Néanmoins, ils apparaissent cohérents avec le coût des travaux en litige qui s’élevaient à la somme totale de 7 086,10 euros en 2014 c’est-à-dire sept ans auparavant (JMS Création 2 916 euros+ Soprema Entreprises 4 170, 10 euros). L’expert judiciaire lui-même a estimé en 2018 le coût des travaux de reprise à 7 000 euros, même s’il a précisé qu’aucun devis ne lui avait été transmis.
M. [T] produit deux devis pour chaque série de travaux de sorte qu’il rapporte la preuve du montant minimal de réparations pour chaque lot (dépose et repose du garde-corps d’une part et maçonnerie et étanchéité d’autre part).
Si l’expert judiciaire a indiqué dans une réponse à un dire qu’il ne serait pas forcément nécessaire de déposer le garde-corps (page 24 du rapport), la prestation de la société JMS Création comprenait notamment la dépose et le remontage de la rambarde et il apparaît complexe sur le plan technique de reprendre l’ensemble de la surface et de l’étanchéité si la balustrade est présente.
Ainsi le préjudice matériel de M. [T] sera fixé à la somme de 9 531 euros, conformément aux devis les moins élevés qu’il produit.
Sur le préjudice de jouissance
M. [T] subit incontestablement un préjudice de jouissance, dès lors que sa terrasse n’est pas praticable au moins par temps de gel. Il lui sera donc alloué la somme de 300 euros par an correspondant aux trois mois de la saison hivernale, soit la somme totale de 3 300 euros (300 x onze périodes hivernales depuis les travaux y compris la période hivernale 2024-2025).

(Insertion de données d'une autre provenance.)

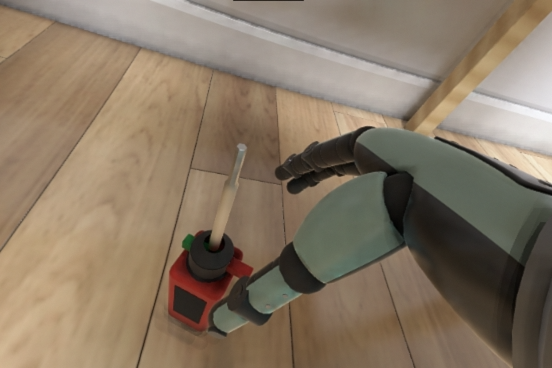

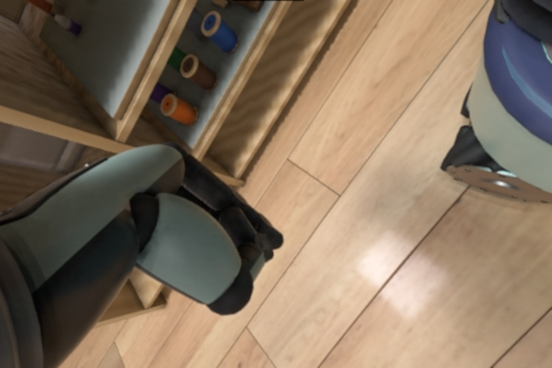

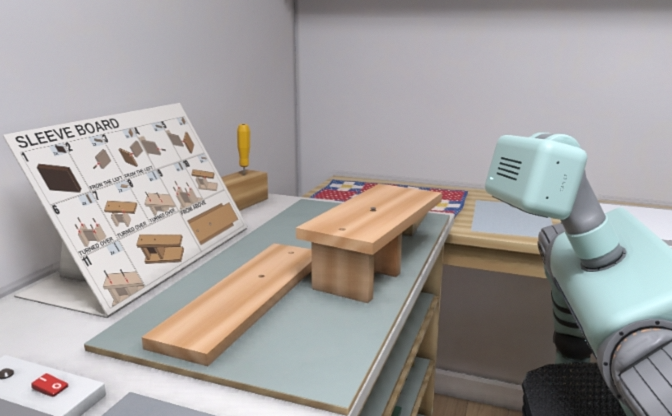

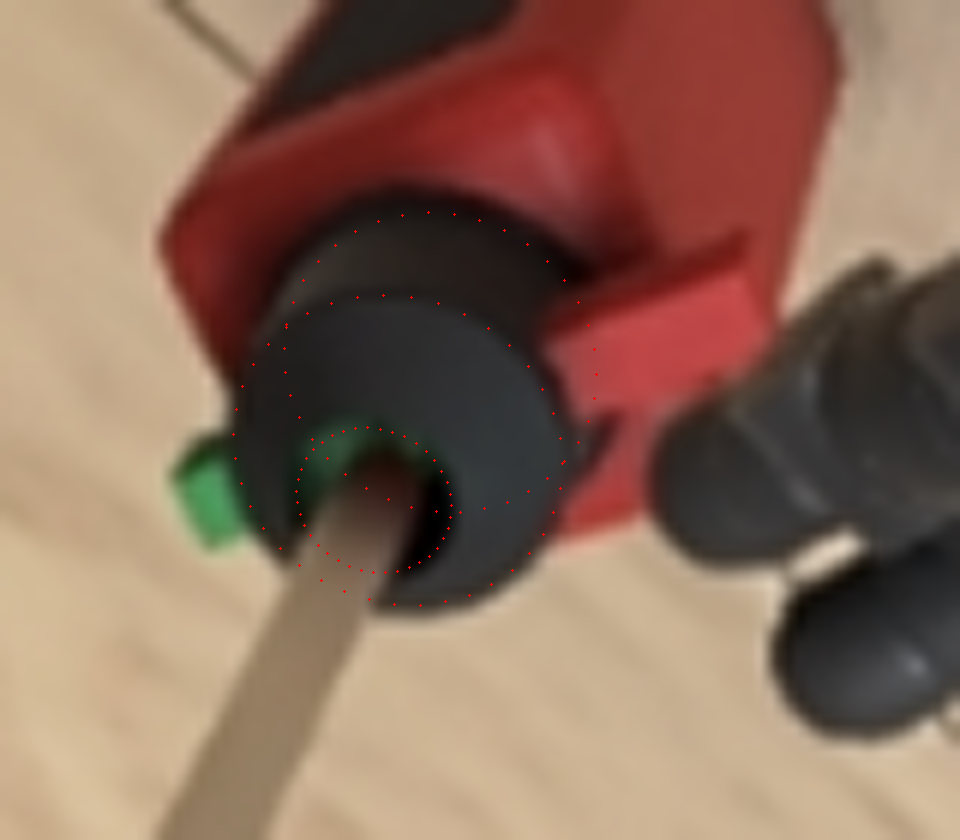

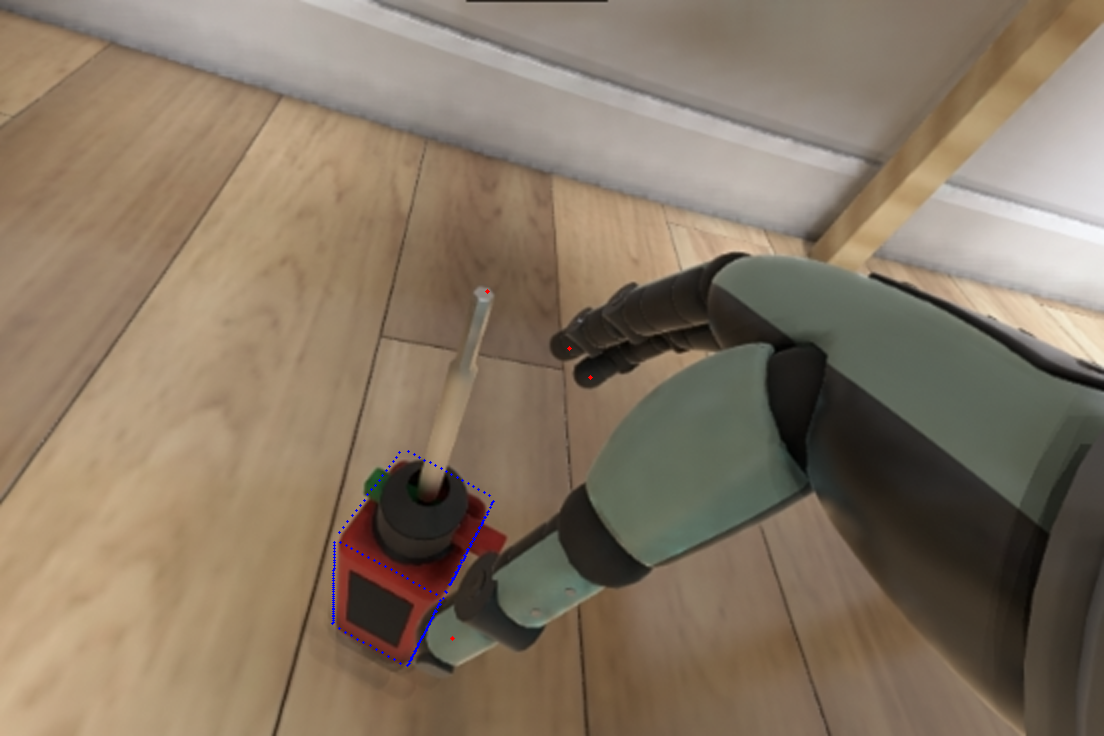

Après la période hivernale 2024-2025, le préjudice de jouissance n’est pas justifié dès lors que M. [T] aura disposé du temps et des fonds nécessaires pour faire réaliser les travaux.
Sur le préjudice moral
Le simple fait que la SAS Soprema ait fait preuve de négligence à l’occasion de la réception des travaux ou qu’elle ait contesté les réclamations de M. [T] ne suffit pas à caractériser le préjudice moral invoqué par l’intéressé. Cette demande sera donc écartée.

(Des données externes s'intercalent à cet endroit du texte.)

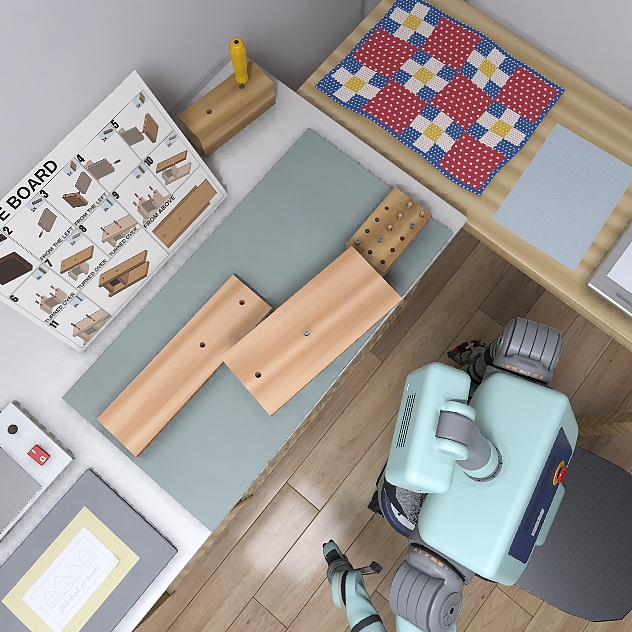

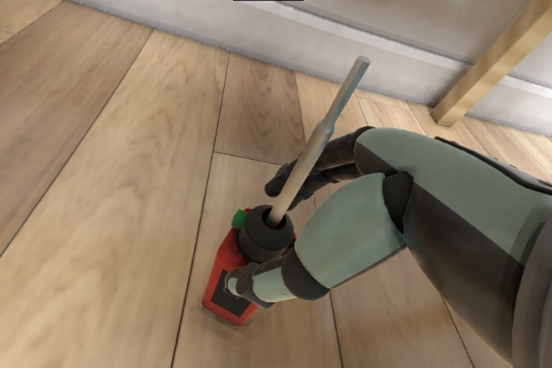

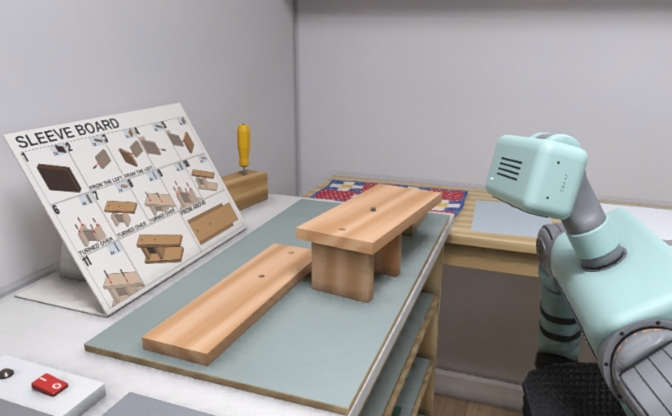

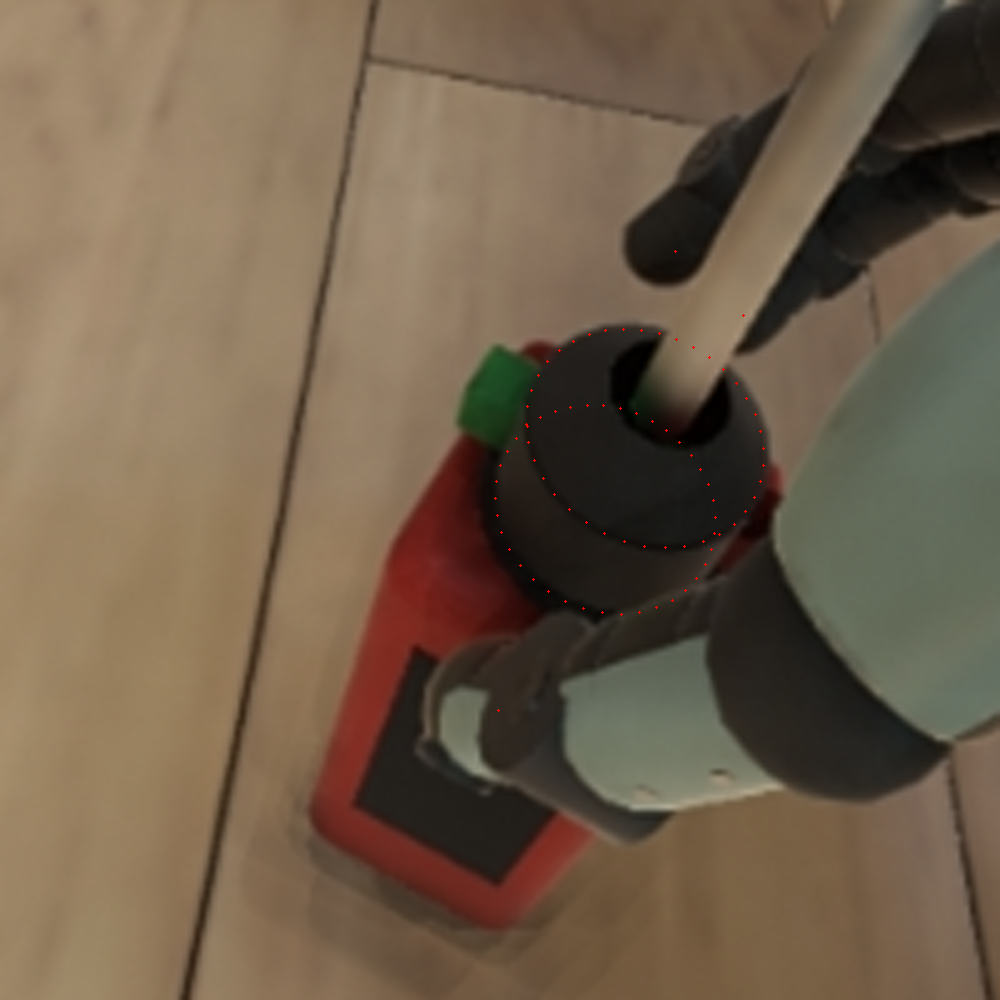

Enfin, il n’y a pas lieu d’ordonner une quelconque réserve des droits, dès lors que M. [T], qui a d’ailleurs produit de nombreux devis, est d’ores et déjà en mesure de faire la démonstration de son préjudice, près de dix ans après l’apparition des désordres.
Dès lors la cour :
condamne la société Soprema Entreprise à payer à M. [T] la somme de 9 531 euros au titre de son préjudice matériel et la somme de 3 300 euros au titre de son préjudice de jouissance ;
rejette le surplus des demandes de M. [T], notamment le préjudice moral et la réserve des droits.
V- Sur les dépens et les frais irrépétibles
La cour condamne la SAS Soprema Entreprise qui succombe aux dépens de première instance (y compris les frais de référé et d’expertise judiciaire) et d’appel.
Pour des considérations d’équité, la cour condamne la SAS Soprema Entreprise à payer à M. [I] [T] la somme de 1 500 euros au titre des frais irrépétibles de première instance et la somme de 1 500 euros au titre des frais irrépétibles d’appel.
PAR CES MOTIFS
La cour,
Annule le jugement du tribunal judiciaire de Sarreguemines du 11 mai 2021 concernant M. [I] [T] et la SAS Soprema Entreprise ;
Statuant sur effet dévolutif de l’appel,
Déclare recevables sur le fondement de l’article 566 du code civil les demandes de M. [I] [T] en paiement au titre des travaux de reprise, de préjudice de jouissance et de préjudice moral ;
Condamne la SAS Soprema Entreprise à payer à M. [I] [T] la somme de 9 531 euros au titre de son préjudice matériel et la somme de 3 300 euros au titre de son préjudice de jouissance ;
Rejette le surplus des demandes de M. [I] [T], notamment le préjudice moral et la réserve des droits ;
Condamne la SAS Soprema Entreprise aux dépens de première instance y compris les frais d’expertise judiciaire et de référé ainsi qu’aux dépens d’appel ;
Condamne la SAS Soprema Entreprise à payer à M. [I] [T] la somme de 1 500 euros au titre des frais irrépétibles de première instance et 1 500 euros au titre des frais irrépétibles d’appel.